Last by by no means least we would have the Bishops, known as the Lords Spiritual of the United Kingdom. Also called Spiritual Peers, these are the 26 bishops of the established Church of England who serve in the House of Lords along with the Lords Temporal above.
This would mean that the total number of peers comprising the House of Lords would be 508 (480 + 26 + 2).
This is a reasonable and sensible number.
The British Gazette would suggest that this is a reasonable and sensible reform as it makes the Lords a manageable size and it would mean that 160 members (the 5th and 6th divisions) would be made up of peers indirectly based upon the share of the popular vote. In addition, the presence of 160 cross-bench peers from the 3rd and 4th divisions would bring an important political independence to the chamber.
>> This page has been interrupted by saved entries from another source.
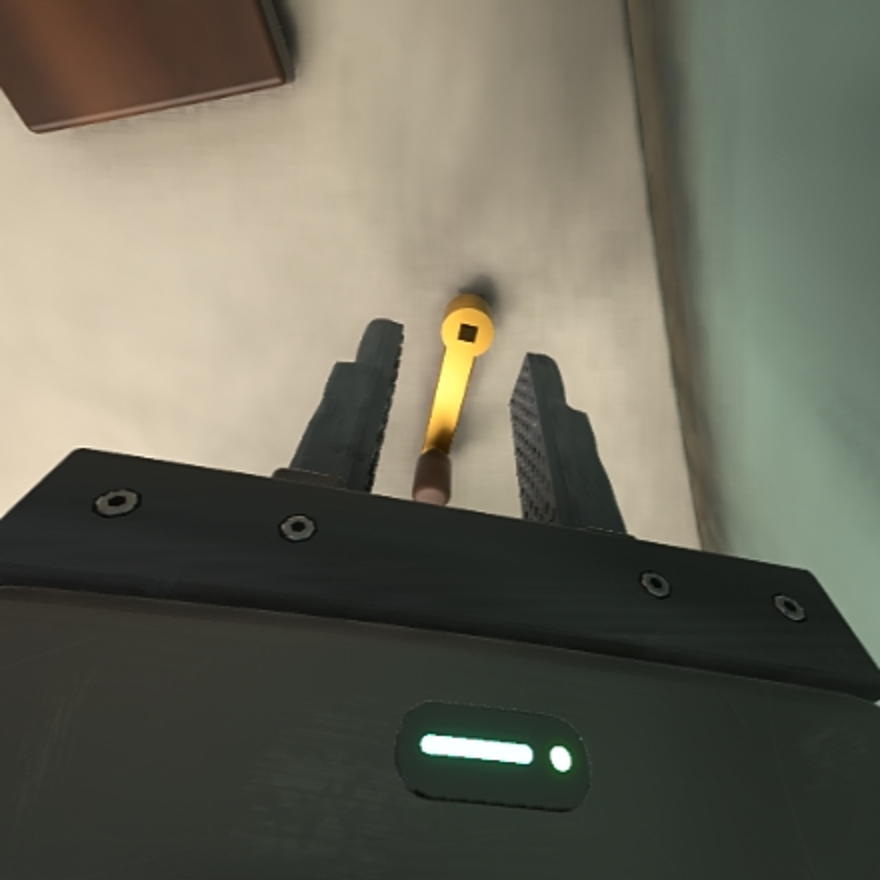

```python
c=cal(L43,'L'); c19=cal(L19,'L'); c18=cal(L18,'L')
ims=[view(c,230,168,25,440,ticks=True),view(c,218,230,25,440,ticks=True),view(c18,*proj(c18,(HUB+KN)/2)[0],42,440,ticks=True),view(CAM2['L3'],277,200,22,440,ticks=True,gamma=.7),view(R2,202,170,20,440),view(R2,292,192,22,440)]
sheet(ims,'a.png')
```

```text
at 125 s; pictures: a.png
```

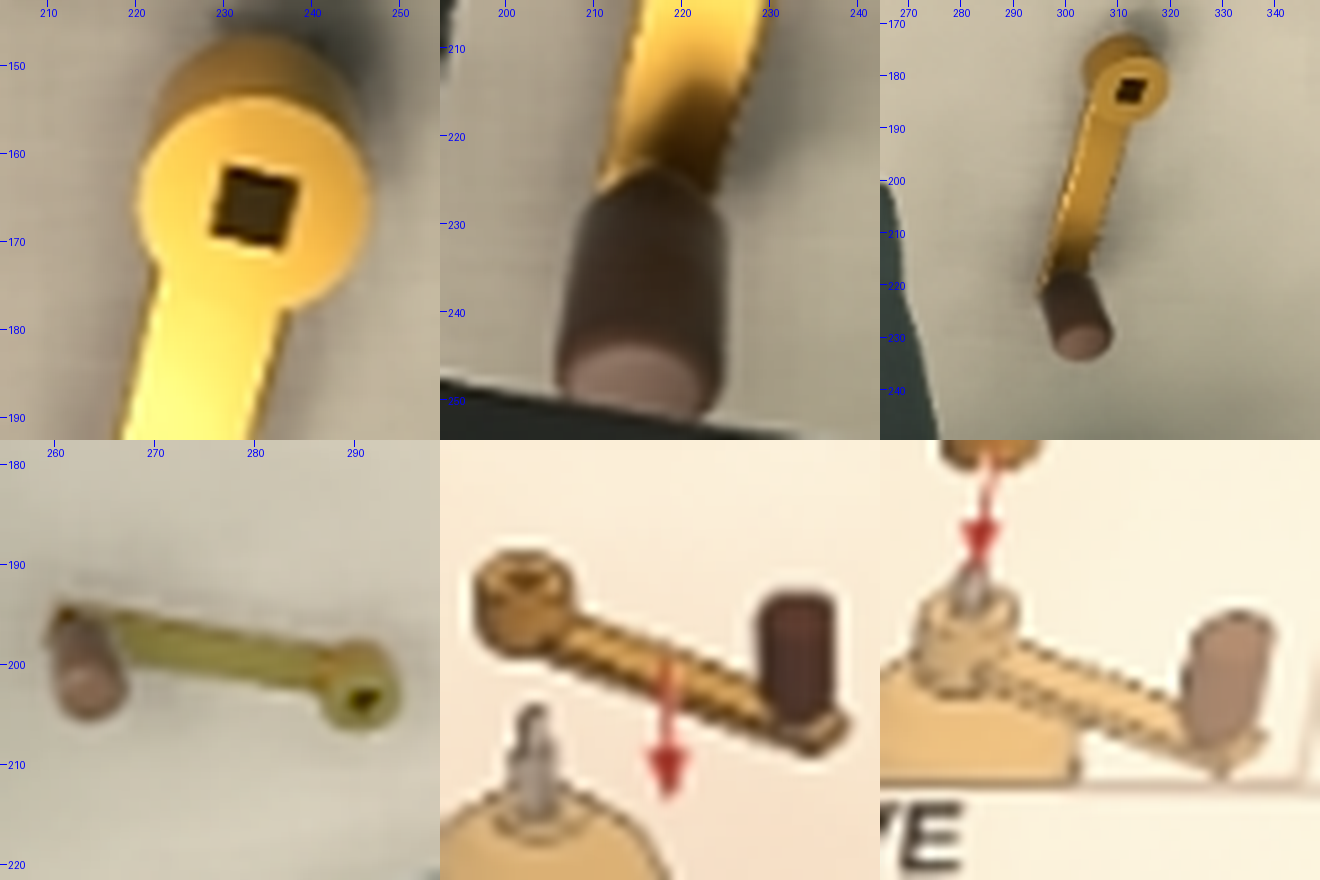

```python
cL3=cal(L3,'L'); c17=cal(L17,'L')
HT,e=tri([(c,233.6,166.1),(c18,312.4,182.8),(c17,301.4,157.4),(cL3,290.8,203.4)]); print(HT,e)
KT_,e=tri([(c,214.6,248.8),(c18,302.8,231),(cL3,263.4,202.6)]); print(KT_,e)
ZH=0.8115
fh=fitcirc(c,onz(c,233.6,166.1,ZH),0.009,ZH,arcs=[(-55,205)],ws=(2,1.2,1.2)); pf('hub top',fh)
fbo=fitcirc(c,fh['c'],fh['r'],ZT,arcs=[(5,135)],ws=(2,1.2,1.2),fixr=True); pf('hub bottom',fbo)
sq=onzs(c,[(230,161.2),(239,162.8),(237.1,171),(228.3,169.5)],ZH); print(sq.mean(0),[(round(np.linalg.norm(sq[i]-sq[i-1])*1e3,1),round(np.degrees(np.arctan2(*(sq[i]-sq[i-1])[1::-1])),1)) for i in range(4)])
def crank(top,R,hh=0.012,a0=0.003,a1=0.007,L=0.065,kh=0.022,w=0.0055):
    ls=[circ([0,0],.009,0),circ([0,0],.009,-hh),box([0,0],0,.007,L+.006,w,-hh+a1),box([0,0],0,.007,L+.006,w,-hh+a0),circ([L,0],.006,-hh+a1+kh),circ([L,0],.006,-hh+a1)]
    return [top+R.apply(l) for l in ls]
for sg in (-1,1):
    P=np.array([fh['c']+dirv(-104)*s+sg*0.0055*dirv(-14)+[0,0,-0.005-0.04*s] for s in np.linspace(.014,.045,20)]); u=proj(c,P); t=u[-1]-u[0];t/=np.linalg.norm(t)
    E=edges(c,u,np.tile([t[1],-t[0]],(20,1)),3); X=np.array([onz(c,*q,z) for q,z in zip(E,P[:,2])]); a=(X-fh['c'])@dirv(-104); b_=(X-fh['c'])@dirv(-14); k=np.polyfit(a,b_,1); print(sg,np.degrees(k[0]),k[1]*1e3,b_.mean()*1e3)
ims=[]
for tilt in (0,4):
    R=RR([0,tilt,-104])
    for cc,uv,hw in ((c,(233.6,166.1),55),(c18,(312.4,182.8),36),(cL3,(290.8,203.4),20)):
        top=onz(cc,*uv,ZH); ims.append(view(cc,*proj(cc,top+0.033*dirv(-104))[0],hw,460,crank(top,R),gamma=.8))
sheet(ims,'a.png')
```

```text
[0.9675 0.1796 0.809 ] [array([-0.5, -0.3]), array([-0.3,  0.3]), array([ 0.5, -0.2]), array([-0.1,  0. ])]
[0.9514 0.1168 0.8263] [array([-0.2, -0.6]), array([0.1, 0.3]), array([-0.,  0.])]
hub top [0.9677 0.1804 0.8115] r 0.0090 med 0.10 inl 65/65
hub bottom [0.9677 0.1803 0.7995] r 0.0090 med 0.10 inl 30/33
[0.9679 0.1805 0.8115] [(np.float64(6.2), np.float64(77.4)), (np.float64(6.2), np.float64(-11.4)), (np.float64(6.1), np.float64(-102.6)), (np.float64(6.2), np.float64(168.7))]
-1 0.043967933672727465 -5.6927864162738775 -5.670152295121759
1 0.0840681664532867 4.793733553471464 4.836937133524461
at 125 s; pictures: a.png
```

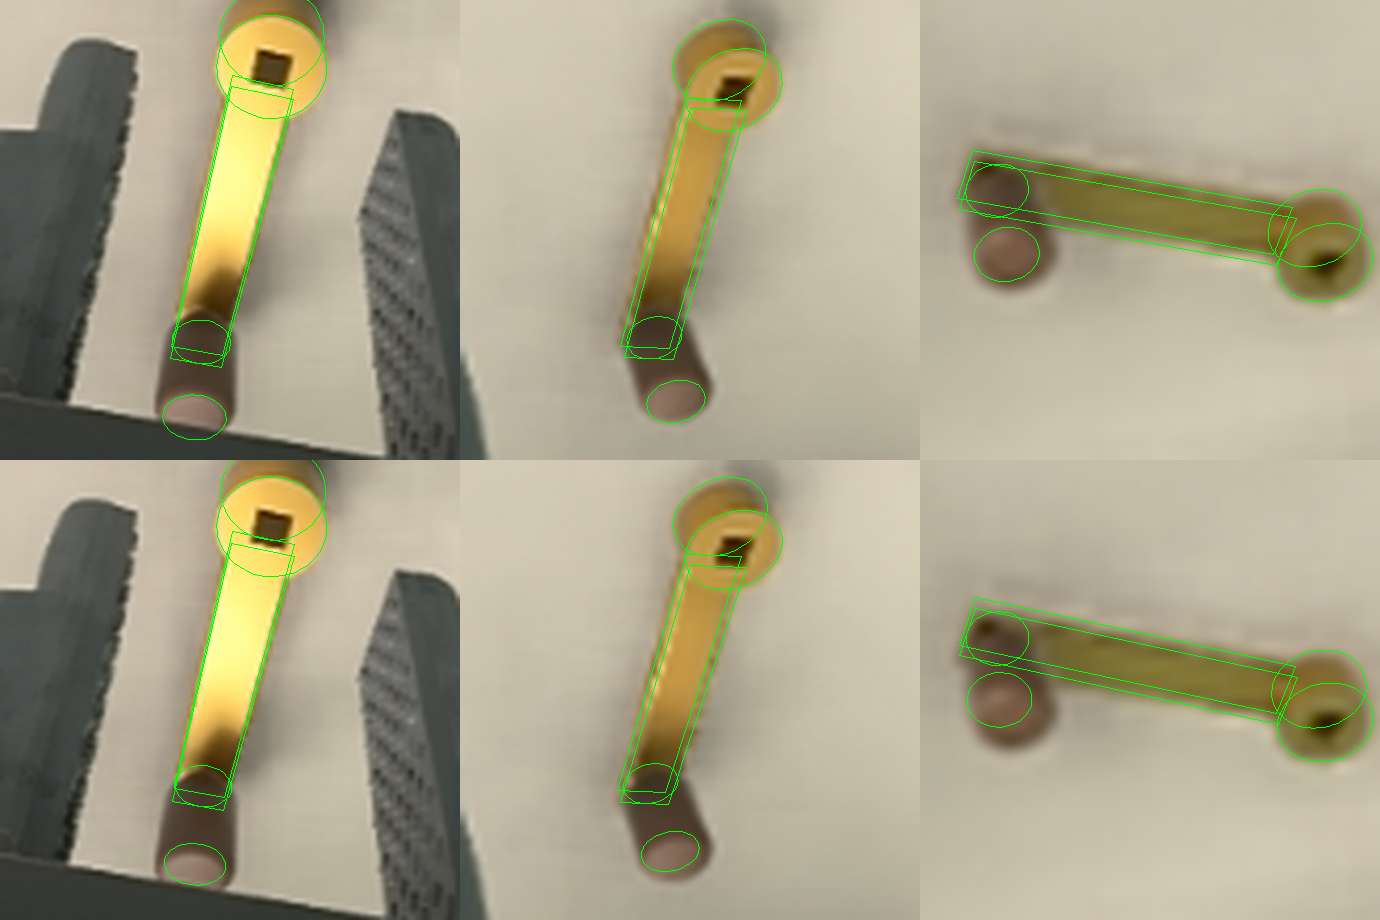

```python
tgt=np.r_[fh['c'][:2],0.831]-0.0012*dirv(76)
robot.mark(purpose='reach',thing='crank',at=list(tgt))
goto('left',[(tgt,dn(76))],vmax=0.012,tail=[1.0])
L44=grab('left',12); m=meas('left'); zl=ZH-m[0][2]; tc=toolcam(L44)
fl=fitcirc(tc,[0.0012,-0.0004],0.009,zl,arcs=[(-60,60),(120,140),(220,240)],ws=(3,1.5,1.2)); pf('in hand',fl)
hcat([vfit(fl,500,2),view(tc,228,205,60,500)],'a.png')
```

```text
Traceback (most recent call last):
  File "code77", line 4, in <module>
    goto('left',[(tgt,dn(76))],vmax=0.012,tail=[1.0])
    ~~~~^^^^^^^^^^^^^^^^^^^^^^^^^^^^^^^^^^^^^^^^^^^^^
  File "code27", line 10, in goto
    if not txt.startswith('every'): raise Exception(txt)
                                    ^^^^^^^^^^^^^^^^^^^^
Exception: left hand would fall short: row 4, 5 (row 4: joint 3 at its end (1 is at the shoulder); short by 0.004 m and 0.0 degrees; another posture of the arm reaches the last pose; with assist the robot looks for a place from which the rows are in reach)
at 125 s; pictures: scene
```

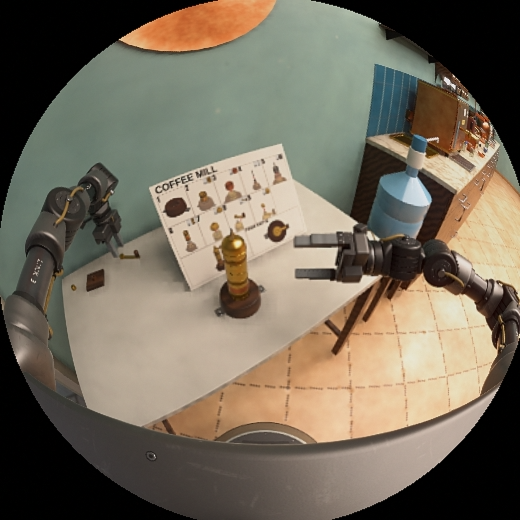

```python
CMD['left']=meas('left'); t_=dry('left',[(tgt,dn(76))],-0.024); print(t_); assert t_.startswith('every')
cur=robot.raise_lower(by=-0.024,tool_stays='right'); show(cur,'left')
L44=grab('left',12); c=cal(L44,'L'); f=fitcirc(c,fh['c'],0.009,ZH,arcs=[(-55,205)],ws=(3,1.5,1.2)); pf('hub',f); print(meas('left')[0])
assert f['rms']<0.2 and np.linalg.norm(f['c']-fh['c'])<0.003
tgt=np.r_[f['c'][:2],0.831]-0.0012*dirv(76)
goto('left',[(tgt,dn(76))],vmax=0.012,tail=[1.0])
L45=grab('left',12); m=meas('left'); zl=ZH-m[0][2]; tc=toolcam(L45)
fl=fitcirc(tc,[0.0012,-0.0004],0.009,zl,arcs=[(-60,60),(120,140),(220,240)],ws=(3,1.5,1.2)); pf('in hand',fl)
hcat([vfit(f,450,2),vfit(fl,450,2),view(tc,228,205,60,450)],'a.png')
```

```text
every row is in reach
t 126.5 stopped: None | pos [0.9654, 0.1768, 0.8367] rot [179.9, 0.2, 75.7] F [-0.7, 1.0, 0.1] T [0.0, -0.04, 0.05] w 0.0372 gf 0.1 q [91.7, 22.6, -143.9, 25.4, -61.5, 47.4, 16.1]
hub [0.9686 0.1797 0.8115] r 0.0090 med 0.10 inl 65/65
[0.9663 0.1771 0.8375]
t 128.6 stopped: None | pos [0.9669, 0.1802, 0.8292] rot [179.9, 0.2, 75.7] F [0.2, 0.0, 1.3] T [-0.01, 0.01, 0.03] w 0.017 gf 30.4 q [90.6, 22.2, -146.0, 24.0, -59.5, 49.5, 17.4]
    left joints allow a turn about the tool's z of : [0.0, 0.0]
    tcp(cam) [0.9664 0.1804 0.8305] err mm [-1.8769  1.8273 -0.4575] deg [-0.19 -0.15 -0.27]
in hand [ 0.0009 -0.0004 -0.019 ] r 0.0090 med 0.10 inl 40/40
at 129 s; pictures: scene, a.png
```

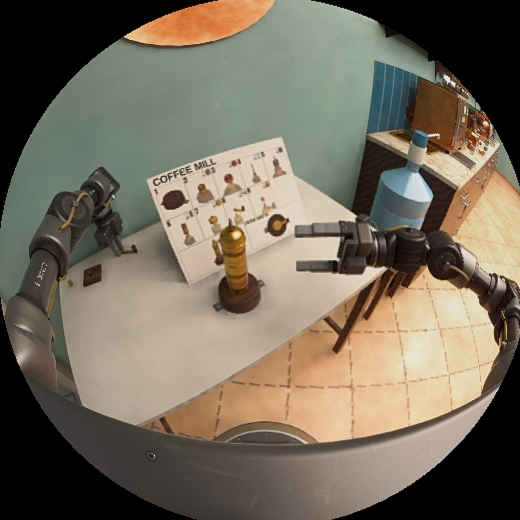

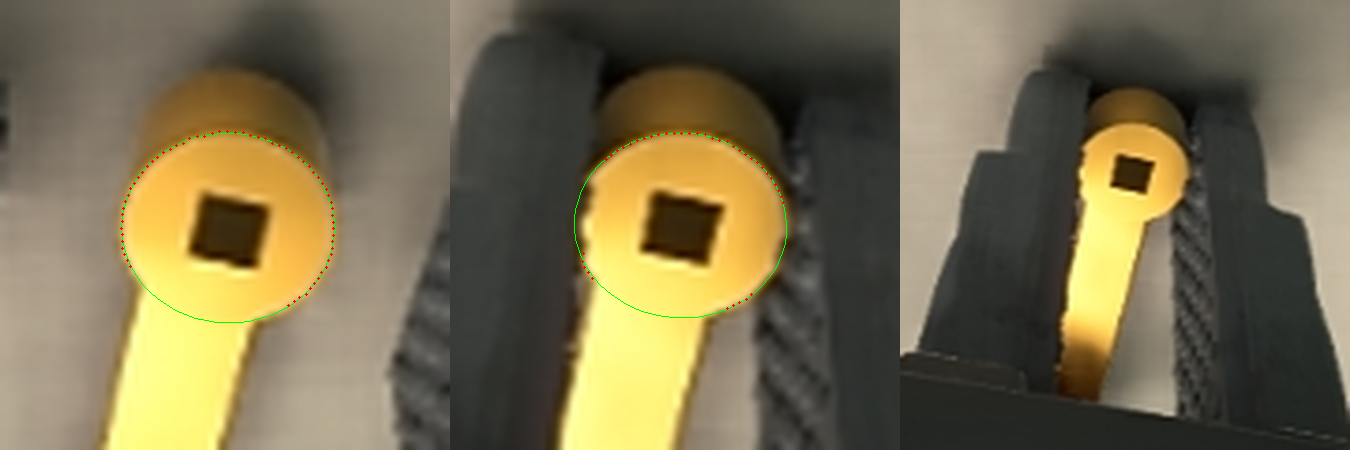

This means that the 160 political appointees of the 1st and 2nd divisions would be have to contend with a equal number of “non-aligned” as well as 160 members elected in proportion to the popular vote.
We recognise that by increasing the number of hereditary peers to 160 will be seen as a retrograde step we would point out that hereditary peers are able to bring an important quality to the chamber: that is that they can often be not from the political class. In the light of the present travails of the Labour Party, we think that this is needed more than ever.